Berbagai peristiwa mengenaskan yang terjadi tidak mengentakkan kesadaran kita untuk mencegah berulangnya peristiwa seperti itu. Setiap kali musibah yang hampir sama terjadi lagi dan kita pun hanya bisa sekadar prihatin.
Sering kita berbicara soal perbaikan ekonomi. Kita bangga bahwa perekonomian yang pernah terpuruk begitu dalam secara bertahap bisa kembali pulih. Kita dan sejumlah pejabat semuanya tersenyum jika mengetahui perekonomian kita bisa tumbuh beberapa persen.
Menjadi pertanyaan adalah, siapakah yang menikmati tingginya tingkat pertumbuhan ekonomi itu? Apakah tingginya pertumbuhan ekonomi yang terjadi itu dinikmati oleh seluruh orang yang tinggal di kawasan ataukah hanya dirasakan segelintir orang saja?
Kita harus akui, pertumbuhan ekonomi itu tidak menetes ke semua orang. Hanya sebagian kecil saja yang menikmati hasil pembangunan. Hal itu terutama dirasakan oleh negara yang padat penduduknya seperti Indonesia dan Cina.
Indonesia dan Cina menghadapi persoalan distribusi kemakmuran, di tengah kemajuan ekonominya. Untuk itulah, Cina memutuskan untuk menurunkan tingkat pertumbuhan agar kesenjangan yang terjadi tidak semakin lebar.
Peristiwa yang dialami para pekerja proyek seperti Slamet dan ratusan pekerja proyek lainnya merupakan salah satu contoh dari persoalan kesenjangan distribusi kemakmuran. Betapa pun mereka bekerja keras, dengan tingkat risiko yang begitu tinggi, mereka hanya mendapatkan penghasilan yang pas-pasan.
Namun, Slamet dan rekannya lebih beruntung. Jutaan orang lainnya malah hidup di tengah ketidakpastian. Mereka masih berjuang untuk bisa diakui keberadaan, yakni bisa memperoleh pekerjaan.

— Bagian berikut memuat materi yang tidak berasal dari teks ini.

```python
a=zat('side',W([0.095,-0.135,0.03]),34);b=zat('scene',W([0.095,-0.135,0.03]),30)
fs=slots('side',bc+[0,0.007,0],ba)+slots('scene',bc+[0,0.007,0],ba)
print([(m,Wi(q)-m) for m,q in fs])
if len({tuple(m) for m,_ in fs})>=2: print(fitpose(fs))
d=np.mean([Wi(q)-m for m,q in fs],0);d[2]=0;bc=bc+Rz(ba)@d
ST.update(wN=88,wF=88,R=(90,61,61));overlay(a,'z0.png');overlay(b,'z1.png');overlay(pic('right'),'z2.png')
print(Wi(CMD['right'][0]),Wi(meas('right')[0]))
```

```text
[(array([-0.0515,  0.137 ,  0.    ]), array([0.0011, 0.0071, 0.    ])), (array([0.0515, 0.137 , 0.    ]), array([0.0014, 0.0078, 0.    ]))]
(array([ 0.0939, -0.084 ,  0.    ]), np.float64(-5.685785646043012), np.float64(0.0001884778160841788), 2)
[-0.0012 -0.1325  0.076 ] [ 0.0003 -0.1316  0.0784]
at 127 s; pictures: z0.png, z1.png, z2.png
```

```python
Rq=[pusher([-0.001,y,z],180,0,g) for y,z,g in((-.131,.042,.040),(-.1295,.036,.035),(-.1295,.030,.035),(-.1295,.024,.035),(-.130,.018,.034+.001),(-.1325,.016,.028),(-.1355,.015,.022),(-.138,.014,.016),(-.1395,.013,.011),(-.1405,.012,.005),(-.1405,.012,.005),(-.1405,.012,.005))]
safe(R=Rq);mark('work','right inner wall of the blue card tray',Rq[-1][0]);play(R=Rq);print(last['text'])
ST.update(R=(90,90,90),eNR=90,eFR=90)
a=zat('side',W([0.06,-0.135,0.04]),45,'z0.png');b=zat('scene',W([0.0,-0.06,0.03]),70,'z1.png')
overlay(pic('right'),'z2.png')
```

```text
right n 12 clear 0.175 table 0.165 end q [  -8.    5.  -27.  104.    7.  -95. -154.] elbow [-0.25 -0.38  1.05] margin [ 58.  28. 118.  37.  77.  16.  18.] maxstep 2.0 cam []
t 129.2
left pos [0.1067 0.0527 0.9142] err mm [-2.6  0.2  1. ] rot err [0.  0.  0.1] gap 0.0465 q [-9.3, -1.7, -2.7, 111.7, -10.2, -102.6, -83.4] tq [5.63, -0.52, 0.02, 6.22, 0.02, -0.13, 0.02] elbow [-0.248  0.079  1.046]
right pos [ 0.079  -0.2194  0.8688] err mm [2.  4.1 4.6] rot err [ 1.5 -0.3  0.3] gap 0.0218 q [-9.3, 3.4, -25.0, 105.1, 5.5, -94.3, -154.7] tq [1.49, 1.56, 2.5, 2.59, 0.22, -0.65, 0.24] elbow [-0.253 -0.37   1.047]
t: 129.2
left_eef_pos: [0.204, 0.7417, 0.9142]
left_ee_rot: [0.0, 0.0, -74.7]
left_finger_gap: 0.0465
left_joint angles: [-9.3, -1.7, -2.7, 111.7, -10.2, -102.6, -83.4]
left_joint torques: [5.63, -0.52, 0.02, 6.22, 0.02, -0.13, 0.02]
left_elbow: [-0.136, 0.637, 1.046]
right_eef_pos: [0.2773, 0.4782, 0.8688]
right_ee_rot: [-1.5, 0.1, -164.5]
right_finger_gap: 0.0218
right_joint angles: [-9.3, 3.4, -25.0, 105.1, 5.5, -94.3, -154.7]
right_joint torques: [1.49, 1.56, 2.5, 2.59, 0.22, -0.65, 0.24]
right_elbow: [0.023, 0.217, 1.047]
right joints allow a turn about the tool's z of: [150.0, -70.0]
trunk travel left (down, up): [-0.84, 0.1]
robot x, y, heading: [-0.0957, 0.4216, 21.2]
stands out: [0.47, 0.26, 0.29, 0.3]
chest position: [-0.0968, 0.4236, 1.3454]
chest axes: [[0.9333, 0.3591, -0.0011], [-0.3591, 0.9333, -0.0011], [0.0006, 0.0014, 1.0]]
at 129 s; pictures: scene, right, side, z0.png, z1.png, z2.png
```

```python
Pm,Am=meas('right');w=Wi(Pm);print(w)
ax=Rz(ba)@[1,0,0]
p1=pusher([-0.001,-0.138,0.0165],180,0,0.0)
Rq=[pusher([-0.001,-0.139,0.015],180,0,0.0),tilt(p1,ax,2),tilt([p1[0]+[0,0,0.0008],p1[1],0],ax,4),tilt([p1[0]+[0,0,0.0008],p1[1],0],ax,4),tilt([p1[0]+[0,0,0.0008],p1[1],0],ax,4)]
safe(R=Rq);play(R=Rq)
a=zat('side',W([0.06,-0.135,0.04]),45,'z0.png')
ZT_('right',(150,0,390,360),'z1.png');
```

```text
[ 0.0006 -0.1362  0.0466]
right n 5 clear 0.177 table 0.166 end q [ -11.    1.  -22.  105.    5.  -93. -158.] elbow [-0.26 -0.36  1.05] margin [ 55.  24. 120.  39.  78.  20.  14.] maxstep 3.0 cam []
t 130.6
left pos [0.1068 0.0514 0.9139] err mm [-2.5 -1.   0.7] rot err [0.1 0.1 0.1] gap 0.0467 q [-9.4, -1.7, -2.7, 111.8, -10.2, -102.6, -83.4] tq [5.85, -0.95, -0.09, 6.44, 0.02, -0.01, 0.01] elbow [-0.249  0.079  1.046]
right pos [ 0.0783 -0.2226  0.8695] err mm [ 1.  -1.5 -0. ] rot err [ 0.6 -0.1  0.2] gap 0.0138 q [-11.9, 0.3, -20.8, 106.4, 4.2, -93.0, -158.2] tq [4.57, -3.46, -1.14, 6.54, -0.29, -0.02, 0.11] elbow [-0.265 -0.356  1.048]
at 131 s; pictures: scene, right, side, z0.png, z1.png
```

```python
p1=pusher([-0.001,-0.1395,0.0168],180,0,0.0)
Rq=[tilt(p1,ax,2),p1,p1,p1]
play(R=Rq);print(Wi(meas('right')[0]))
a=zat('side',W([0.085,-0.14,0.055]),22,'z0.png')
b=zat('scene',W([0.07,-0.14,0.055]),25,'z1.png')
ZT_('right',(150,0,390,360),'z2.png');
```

Tingginya pengangguran di negeri khatulistiwa ini merupakan persoalan yang harus kita pecahkan bersama. Sepanjang masalah pengangguran belum bisa terselesaikan, maka bukan persoalan distribusi kemakmuran yang tidak bisa terselesaikan, tapi bentuk-bentuk penghargaan kepada kehidupan dan kemanusiaan masih akan terus rendah, terutama bagi para pekerja proyek.